Chinese enterprises may face challenges in using Britain's position as a gateway to expand their businesses in other European countries after the United Kingdom voted to leave the European Union, according to an insider.

Andrew Yuan, managing director of Hytera Communications UK, said Chinese companies in Britain are likely to see their businesses hurt by the decision, as many of them use UK headquarters to cover their business in other EU countries.

"Take my company as an example.
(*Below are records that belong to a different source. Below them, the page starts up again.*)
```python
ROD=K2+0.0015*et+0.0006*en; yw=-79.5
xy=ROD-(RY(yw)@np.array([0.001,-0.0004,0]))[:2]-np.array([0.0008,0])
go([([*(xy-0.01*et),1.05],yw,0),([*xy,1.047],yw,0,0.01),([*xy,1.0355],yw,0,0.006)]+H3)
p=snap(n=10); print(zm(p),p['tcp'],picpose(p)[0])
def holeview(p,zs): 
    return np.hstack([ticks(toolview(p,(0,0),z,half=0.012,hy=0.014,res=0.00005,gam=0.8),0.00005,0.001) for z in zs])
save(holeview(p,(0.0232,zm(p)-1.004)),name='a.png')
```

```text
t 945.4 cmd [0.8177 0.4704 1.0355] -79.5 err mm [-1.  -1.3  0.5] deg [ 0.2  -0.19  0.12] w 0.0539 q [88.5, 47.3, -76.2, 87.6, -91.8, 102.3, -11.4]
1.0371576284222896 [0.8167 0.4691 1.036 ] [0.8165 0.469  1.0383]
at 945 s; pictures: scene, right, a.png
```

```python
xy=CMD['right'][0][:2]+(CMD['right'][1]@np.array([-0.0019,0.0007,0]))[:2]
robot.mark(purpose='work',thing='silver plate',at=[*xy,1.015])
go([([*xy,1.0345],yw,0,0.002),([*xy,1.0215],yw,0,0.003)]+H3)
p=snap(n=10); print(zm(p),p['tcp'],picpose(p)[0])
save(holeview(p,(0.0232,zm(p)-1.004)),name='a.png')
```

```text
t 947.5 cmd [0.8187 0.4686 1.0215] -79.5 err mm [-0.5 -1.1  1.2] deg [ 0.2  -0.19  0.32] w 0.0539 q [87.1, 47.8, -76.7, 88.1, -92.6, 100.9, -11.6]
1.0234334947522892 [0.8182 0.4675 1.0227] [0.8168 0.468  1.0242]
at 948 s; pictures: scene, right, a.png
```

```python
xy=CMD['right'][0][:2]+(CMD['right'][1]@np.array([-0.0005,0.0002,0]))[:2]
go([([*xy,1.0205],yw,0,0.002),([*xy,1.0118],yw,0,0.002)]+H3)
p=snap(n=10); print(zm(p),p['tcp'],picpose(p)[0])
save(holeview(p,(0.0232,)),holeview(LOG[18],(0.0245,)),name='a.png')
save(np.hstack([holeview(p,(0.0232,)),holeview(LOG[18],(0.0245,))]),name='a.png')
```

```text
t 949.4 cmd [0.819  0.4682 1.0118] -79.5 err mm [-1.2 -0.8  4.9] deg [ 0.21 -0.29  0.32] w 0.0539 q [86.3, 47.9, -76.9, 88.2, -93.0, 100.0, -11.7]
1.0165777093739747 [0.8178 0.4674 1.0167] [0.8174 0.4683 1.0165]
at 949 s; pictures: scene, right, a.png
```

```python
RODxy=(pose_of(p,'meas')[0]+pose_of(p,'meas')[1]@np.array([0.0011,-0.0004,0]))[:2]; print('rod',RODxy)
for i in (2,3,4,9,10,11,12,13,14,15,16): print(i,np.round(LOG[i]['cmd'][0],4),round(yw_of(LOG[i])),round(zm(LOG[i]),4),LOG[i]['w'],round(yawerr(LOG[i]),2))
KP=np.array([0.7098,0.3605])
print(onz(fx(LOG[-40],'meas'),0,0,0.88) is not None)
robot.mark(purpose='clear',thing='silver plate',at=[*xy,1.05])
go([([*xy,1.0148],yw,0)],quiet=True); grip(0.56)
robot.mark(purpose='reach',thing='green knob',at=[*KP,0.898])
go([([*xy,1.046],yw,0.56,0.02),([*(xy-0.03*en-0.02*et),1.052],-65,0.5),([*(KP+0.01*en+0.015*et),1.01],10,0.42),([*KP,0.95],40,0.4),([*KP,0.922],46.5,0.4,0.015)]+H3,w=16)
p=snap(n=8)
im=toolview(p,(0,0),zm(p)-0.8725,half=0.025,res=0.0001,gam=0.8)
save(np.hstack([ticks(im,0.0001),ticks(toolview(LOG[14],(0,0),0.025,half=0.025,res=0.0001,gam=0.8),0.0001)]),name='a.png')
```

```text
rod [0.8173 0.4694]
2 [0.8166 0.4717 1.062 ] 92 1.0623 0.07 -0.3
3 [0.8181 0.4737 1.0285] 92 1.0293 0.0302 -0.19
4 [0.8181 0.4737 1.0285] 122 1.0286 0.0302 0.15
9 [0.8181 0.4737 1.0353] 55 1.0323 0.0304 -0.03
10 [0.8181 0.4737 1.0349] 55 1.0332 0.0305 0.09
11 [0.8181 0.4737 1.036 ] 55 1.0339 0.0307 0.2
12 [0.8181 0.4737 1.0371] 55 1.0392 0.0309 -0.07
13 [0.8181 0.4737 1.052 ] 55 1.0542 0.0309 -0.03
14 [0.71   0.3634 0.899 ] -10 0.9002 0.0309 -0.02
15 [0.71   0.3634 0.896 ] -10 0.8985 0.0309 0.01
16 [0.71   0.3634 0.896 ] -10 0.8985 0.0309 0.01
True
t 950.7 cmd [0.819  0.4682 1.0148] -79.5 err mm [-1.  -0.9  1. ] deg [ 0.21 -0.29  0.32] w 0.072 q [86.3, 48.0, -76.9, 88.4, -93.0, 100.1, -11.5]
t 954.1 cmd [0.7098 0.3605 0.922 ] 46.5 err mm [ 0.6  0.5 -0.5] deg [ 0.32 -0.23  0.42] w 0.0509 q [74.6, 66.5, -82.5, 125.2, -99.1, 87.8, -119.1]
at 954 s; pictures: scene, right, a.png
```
About 45 percent of our revenue last year came from European countries outside the UK. I am worried that about one-third of our businesses may be dampened if the UK actually leaves the EU."

Hytera, a company based in Shenzhen, Guangdong province, specializes in designing and manufacturing mobile radio communications equipments.

It set up a representative office in the UK in 2005, which has evolved into a headquarters covering markets in western and northern Europe.

Zeng Gang, a senior researcher at the Chinese Academy of Social Sciences' Institute of Finance and Banking, said the Brexit would hit the British pound, causing a negative impact on pound-related assets in Britain.

"Chinese companies owning assets in Britain should readjust their strategies and look to diversify their investment in other European countries if they plan to expand their influence in Europe," he said.

UK likely to pursue China FTA

Sooner or later, the United Kingdom, if it wants to remain competitive, will follow in Switzerland and Norway's footsteps to enter into free trade agreement talks with China after withdrawing from the European Union, experts said.

Wealthy non-EU member Switzerland signed a free trade agreement with China in 2014, and Norway is now in talks with China to reach a bilateral free trade deal.

Ma Yu, a senior researcher at the Chinese Academy of International Trade and Economic Cooperation in Beijing, said the UK was Chinese companies' favorite European investment destination and has strong business and diplomatic ties with China.

"Under such circumstances, it shouldn't take long to complete China-UK free trade agreement talks if both sides want it to be done within a short period," said Ma.

"However, because the UK used to have a strong voice in Brussels, its withdrawal from the EU will raise China's time and resource costs in negotiating the China-EU free trade agreement and a comprehensive EU-China investment agreement with the EU without the UK," said He Wenwei, director of the research center for European and American studies at the China Association of International Trade in Beijing.

Trade of goods between China and the European Union amounted to $564.85 billion in 2015, while trade between China and the UK reached $78.54 billion, according to the General Administration of Customs.

A 0 banknote is placed next to 100 yuan banknotes in this October 16, 2010 file illustration picture taken in Beijing. [Photo/Agencies]

Offshore RMB centers boosted

The status of Frankfurt, Luxembourg and Paris as offshore renminbi centers will improve significantly after the United Kingdom voted to leave the European Union, experts said.

Wen Bin, chief researcher at China Minsheng Banking Corp, said the status of London as a global financial center will be weakened after Britain withdraws from the EU.

"It will trigger an increase in the size and volume of cross-border renminbi transactions at the other three offshore renminbi centers in Europe, which will replace London, while China is pushing forward such transactions under the framework of the Belt and Road Initiative," Wen said.

He expects the renminbi to fall slightly against the US dollar but to remain relatively stable against a basket of currencies.

Zong Liang, deputy director of the Institute of International Finance at the Bank of China, said the British exit will also lead to Chinese banks that are expanding their business worldwide to readjust their global strategies by accelerating deployment in countries such as Germany and France.

Wen agreed, saying that huge business opportunities will emerge for Chinese banks in Europe, whereas their business in London may slow.

Sun Yu, president of Bank of China's London branch, said: "The Brexit will bring uncertainties to ... large international banks. Its impact on London as a world financial center will affect the future strategy of banks. Previously, all European banks used London as their business hub."